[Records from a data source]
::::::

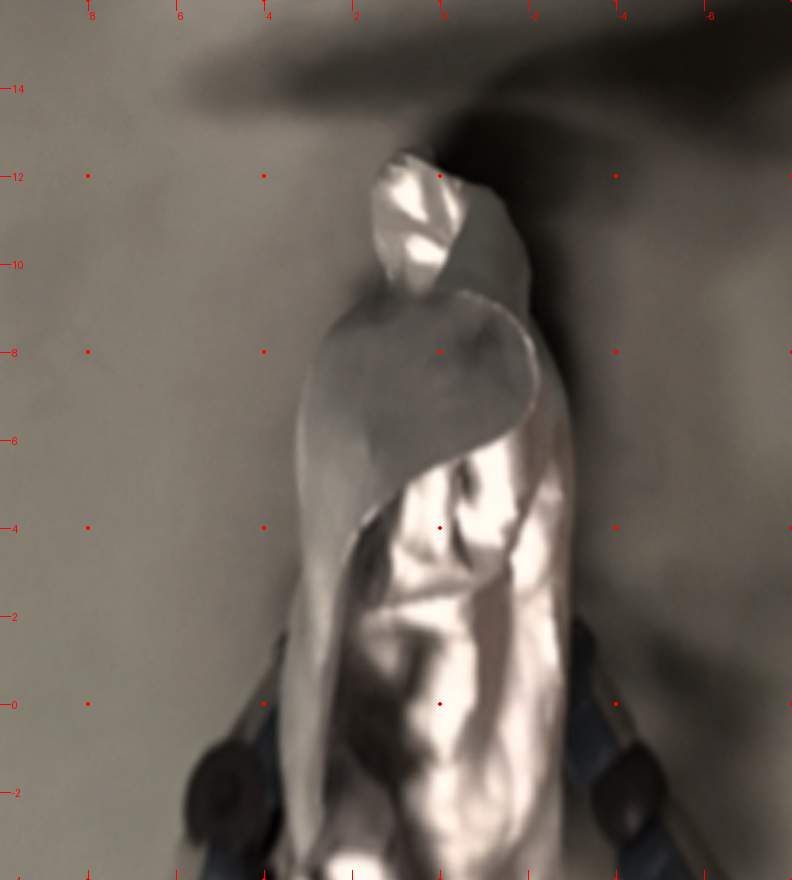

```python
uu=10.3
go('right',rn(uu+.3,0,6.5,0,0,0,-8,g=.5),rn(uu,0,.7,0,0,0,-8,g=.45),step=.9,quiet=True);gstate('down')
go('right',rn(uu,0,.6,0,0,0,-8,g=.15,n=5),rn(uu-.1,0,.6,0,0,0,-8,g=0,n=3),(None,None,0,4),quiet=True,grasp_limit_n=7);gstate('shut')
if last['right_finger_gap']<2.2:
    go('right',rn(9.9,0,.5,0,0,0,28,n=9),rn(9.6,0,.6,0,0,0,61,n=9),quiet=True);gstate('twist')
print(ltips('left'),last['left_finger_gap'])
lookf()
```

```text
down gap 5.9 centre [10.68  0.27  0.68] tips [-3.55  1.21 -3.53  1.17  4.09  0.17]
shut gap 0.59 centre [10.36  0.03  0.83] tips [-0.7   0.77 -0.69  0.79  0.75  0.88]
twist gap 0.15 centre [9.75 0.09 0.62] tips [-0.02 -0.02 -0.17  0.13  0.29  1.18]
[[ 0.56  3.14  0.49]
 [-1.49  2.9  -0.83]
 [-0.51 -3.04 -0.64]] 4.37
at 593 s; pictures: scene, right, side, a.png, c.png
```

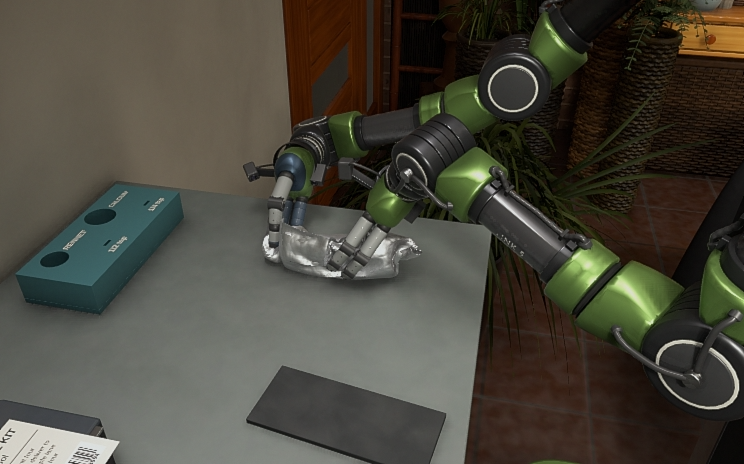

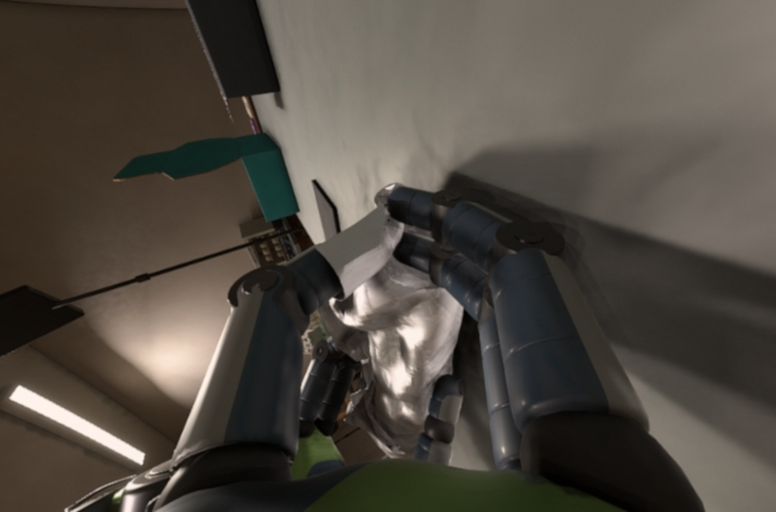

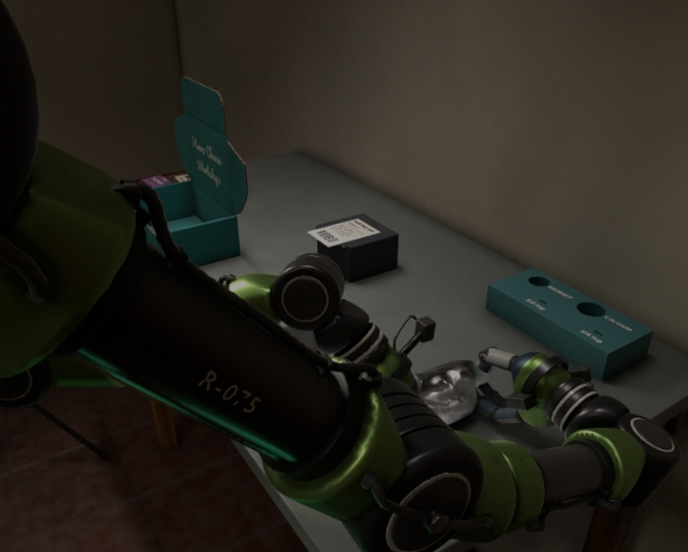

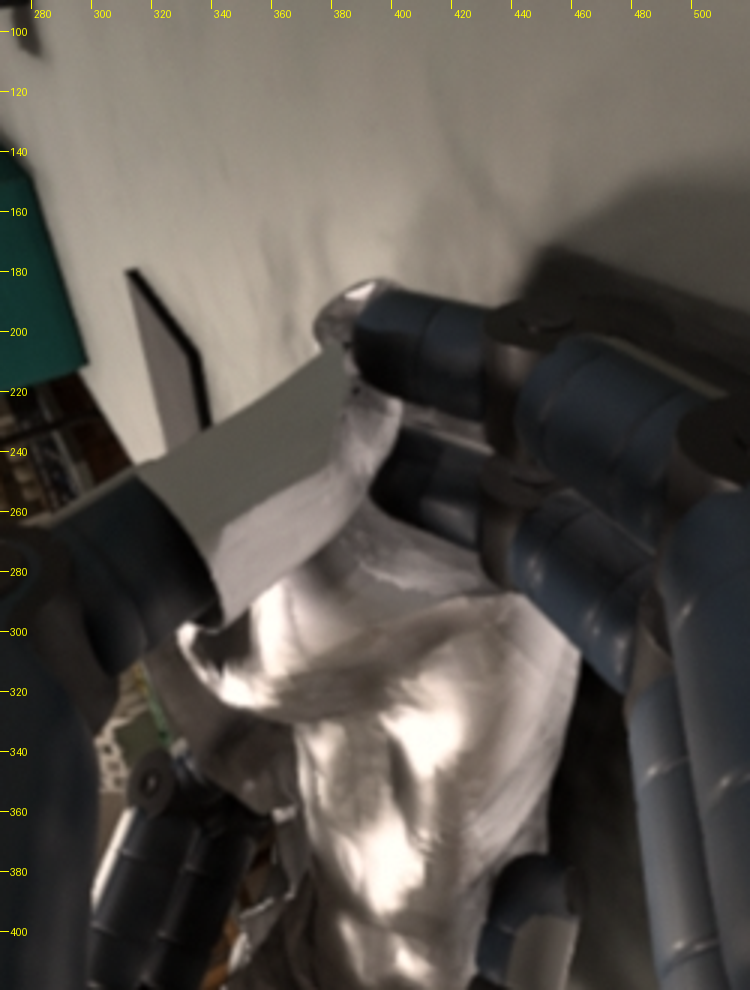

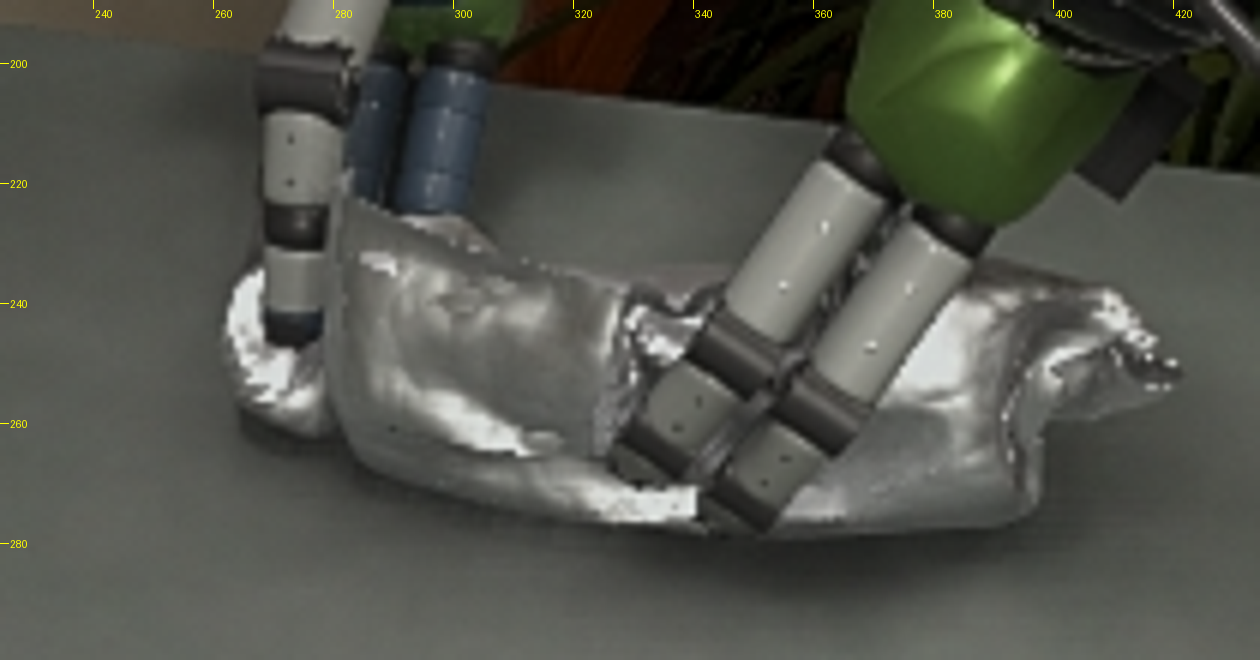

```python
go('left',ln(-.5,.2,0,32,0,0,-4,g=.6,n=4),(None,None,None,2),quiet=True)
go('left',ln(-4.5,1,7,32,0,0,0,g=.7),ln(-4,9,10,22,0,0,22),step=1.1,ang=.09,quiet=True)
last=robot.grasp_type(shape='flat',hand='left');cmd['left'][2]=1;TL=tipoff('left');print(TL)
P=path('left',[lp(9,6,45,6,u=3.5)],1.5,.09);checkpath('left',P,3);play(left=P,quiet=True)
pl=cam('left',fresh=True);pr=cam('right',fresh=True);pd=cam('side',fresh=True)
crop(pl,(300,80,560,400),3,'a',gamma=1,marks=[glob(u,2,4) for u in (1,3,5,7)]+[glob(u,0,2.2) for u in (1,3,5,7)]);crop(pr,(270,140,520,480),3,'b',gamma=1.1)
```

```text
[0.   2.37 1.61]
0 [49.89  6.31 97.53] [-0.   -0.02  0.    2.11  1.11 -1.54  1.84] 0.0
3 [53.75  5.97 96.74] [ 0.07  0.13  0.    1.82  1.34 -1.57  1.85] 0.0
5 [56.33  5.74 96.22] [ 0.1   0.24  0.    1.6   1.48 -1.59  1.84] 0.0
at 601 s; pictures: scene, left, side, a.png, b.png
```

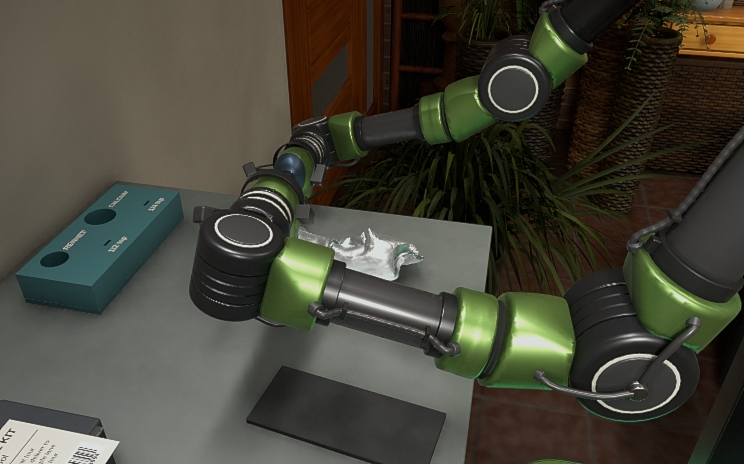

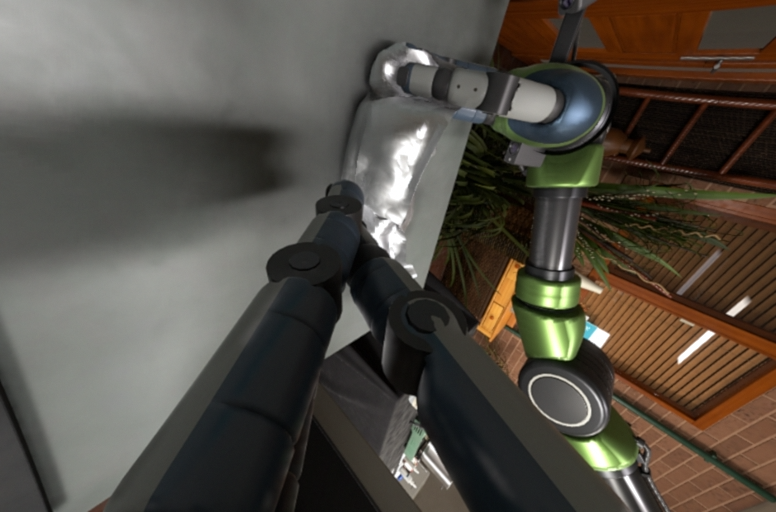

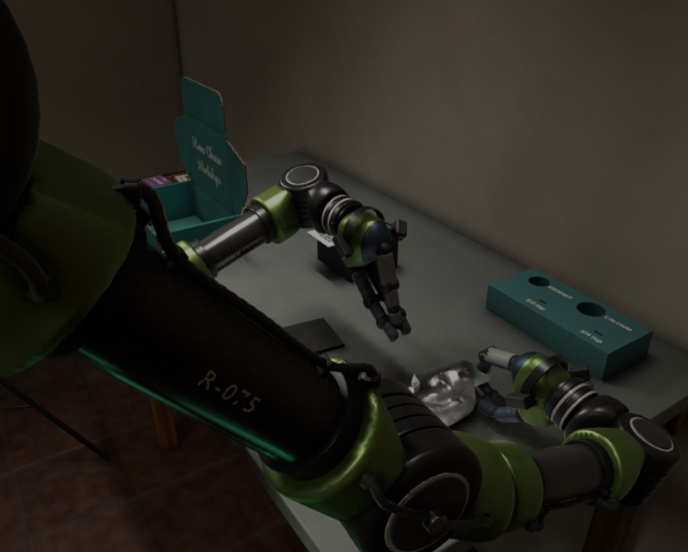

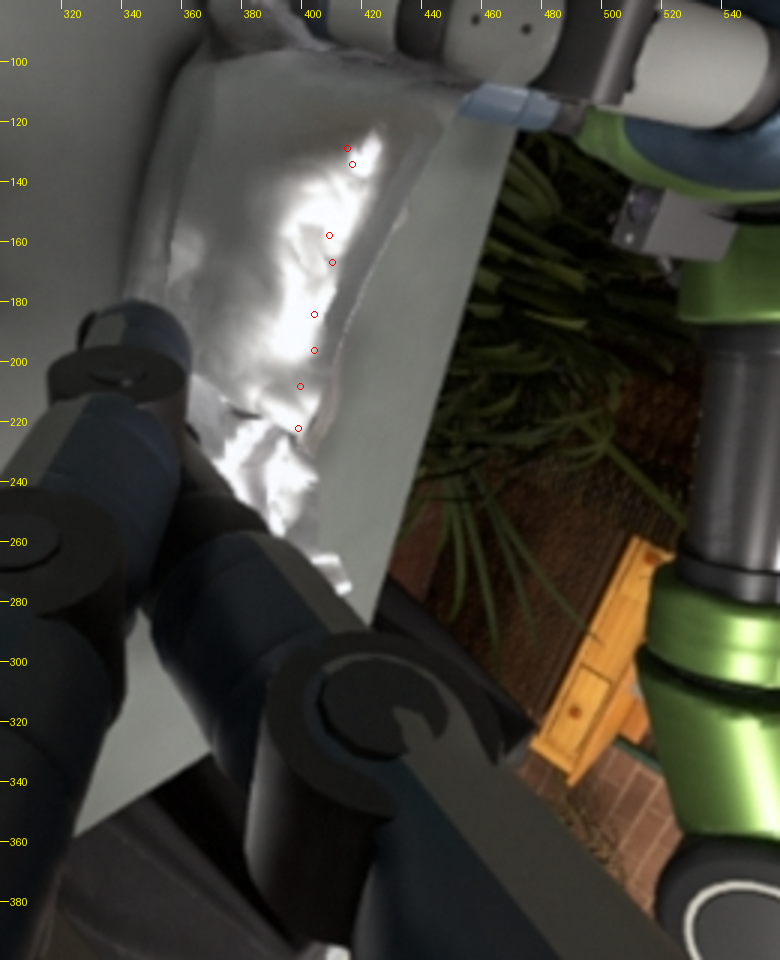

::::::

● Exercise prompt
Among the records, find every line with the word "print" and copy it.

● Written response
print(ltips('left'),last['left_finger_gap'])
last=robot.grasp_type(shape='flat',hand='left');cmd['left'][2]=1;TL=tipoff('left');print(TL)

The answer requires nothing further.